Fribourg en Brisgau et environs: la capitale écologique - cité solaire - capitale environnementale - green city?
Même dans une capitale écologique tout ce qui brille n'est pas vert












Fribourg, la ville implantée dans la partie Sud du Rhin supérieur jouit d’une bonne réputation. Elle est considérée comme la capitale écologique, située dans la région la plus ensoleillée d’Allemagne, la „Toscane“ allemande. Il est vrai qu’ici on a beaucoup réalisé en matière d’écologie, et pourtant, „capitale écologique“ veut simplement dire qu’ici le processus de destruction planétaire est plus lent qu’ailleurs.

La ville, avec ses 230.000 habitants, dont 35.000 étudiants, n’a cessé de se voir décerner des distinctions environnementales suprarégionales : en 1992 elle est devenue capitale écologique, en 2004 elle a été couronnée « commune durable ». Fribourg (avec ses 1800h d’ensoleillement par an) s’est retrouvée, à plusieurs reprises, en tête de la Ligue Solaire d’Allemagne, dans la catégorie des villes de plus de 100.000 habitants.

Les racines de ce développement positif remontent à plusieurs décennies. Jusqu’en 1962 Fribourg était une ville plutôt endormie, conservatrice, une ville universitaire, haut-lieu de l’Eglise catholique et siège de l’évêque. La position excentrée en Allemagne et les guerres avec la France ont empêché les grandes entreprises polluantes de s’implanter à Fribourg et dans le sud du Pays de Bade.

Vers le milieu des années 1970, malgré un maire du parti des sociaux democrates, il y a eu, dans cette région politiquement plutôt conservatrice, des conflits écologiques massifs. Ainsi, non loin de Fribourg, on a pu, en occupant les terrains, empêcher la construction d’une usine de chimie à Marckolsheim (France) et de trois centrales atomiques à Wyhl (Allemagne), Kaiseraugst (Suisse) et Gerstheim (France). En 1976, à Sasbach dans le Kaiserstuhl, le BUND et d’autres comités de citoyens ont organisé la première grande exposition au monde sur les énergies renouvelables : die « Sonnentage » (les « Journées du Soleil »).

Grâce à cette réussite du « non » à l’énergie atomique et du « oui » aux énergies durables il s’est créé un réseau régional de protecteurs de l’environnement. D’importantes racines de l’Institut d’Ecologie de Fribourg, du BUND, du parti politique « die GRÜNEN » (les Verts) et des entreprises écologiques et énergétiques fribourgeoise, d’aujourd’hui se situent dans ces premiers grands conflits écologiques du Rhin Supérieur. Ainsi, pendant de longues années, des citoyens critiques et engagés ont exercé la pression politique nécessaire pour réaliser des progrès en matière d’écologie. Ceci a également eu des répercussions sur les résultats électoraux fribourgeois.

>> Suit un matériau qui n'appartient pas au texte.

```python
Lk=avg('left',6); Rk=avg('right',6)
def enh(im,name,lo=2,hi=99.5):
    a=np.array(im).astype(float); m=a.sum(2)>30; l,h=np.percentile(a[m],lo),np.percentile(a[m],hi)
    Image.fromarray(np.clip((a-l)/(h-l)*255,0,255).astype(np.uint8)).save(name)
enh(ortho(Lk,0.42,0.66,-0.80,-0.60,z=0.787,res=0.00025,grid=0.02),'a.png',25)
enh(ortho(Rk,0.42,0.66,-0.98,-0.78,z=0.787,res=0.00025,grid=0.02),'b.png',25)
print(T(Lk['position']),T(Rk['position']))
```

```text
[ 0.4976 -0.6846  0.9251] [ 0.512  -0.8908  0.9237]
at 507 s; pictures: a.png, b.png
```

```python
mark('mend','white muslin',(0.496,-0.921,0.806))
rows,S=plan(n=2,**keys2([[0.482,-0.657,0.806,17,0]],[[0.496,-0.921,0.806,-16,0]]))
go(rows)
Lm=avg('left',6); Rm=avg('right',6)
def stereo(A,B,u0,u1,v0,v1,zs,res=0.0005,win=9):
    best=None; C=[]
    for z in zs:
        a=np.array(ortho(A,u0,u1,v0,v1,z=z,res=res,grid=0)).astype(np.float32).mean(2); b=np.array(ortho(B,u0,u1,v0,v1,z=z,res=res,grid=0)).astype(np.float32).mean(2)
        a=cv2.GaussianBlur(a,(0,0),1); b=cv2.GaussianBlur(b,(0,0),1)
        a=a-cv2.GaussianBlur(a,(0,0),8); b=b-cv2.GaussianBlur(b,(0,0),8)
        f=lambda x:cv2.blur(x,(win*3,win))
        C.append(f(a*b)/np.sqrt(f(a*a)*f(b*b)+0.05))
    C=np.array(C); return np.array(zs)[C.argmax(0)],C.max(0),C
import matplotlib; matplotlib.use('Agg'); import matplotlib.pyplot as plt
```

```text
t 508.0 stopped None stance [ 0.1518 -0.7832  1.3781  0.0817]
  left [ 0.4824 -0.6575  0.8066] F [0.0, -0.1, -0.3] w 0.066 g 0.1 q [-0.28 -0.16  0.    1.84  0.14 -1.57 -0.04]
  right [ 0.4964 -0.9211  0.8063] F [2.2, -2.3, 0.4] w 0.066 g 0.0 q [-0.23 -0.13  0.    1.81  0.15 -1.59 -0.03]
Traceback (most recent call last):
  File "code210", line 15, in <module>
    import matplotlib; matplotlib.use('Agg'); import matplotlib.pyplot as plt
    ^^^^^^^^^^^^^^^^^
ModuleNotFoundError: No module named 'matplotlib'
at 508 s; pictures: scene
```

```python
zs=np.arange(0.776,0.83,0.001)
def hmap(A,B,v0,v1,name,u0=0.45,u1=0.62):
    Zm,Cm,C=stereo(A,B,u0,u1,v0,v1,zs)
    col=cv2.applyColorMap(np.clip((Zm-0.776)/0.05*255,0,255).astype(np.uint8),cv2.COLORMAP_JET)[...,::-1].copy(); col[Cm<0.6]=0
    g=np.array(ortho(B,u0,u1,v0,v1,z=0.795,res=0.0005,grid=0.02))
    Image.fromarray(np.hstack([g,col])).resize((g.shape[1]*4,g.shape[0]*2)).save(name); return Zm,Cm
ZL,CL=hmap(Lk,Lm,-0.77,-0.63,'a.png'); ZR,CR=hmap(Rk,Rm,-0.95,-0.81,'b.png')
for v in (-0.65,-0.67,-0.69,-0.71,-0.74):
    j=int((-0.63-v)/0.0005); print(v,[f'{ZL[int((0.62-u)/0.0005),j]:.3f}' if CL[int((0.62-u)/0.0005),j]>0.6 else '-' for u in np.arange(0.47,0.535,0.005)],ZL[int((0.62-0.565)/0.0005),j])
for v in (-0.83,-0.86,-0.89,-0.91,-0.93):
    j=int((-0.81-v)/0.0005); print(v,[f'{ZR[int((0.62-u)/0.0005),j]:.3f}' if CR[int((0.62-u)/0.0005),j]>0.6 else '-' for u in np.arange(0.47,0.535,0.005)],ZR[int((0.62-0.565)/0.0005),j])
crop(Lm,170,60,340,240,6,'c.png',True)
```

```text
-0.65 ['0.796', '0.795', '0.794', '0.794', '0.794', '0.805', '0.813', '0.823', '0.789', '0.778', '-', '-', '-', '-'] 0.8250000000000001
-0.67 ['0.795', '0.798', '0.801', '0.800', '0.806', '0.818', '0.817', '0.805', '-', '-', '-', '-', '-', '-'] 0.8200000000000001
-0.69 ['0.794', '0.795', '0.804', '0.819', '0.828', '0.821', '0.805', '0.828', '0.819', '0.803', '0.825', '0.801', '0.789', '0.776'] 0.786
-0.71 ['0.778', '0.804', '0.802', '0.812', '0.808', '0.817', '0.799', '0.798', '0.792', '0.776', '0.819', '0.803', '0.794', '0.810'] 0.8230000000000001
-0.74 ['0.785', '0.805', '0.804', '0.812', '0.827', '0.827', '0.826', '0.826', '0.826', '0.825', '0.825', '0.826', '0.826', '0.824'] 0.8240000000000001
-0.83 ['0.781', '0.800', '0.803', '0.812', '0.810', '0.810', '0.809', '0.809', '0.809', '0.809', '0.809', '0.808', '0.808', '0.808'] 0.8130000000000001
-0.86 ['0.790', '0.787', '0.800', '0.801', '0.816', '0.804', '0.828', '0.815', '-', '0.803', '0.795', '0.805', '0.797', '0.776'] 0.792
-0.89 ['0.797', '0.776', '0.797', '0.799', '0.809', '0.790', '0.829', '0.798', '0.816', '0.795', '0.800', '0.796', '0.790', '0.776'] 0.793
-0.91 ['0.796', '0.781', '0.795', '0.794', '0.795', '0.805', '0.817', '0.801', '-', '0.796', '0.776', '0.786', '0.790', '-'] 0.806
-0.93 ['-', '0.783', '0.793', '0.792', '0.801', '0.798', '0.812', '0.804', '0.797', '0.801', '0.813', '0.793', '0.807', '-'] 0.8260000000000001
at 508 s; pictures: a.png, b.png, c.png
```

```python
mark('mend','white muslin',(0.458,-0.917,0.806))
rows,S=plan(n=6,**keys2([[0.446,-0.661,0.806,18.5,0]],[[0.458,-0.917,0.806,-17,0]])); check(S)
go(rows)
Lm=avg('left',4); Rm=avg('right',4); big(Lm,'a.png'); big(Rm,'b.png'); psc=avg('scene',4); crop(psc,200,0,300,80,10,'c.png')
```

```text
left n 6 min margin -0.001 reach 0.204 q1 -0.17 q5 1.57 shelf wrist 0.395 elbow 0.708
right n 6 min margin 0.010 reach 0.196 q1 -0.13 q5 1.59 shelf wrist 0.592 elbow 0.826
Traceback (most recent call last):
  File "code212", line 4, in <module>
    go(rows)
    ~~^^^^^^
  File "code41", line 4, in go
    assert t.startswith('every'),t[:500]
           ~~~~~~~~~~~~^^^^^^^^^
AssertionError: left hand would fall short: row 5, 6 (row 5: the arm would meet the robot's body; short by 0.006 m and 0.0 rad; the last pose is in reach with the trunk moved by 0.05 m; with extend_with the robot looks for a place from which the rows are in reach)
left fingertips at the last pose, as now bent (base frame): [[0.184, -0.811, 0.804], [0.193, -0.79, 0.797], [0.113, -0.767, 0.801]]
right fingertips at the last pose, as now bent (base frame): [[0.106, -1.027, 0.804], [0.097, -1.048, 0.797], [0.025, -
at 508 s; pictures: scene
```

Déjà en 1986, après la catastrophe de Tschernobyl et sous la menace permanente de la centrale nucléaire de Fessenheim en Alsace, Fribourg a créé un concept local d’apprivoisement en énergie visant la protection contre le réchauffement climatique : la consommation d’énergie, d’eau et de matières premières devait être réduite, l’emploi de nouvelles technologies énergétiques accéléré, l’utilisation d’énergies renouvelables devait progresser. A l’heure actuelle, Fribourg est engagée dans une démarche de sauvegarde du climat.

Un projet phare fribourgeois est le nouveau quartier Vauban avec son mode de construction écologique, économe en énergie et en surface. La station écologique du BUND, au Seepark, est un projet écologique et pédagogique d’éducation à l'échelle fédérale.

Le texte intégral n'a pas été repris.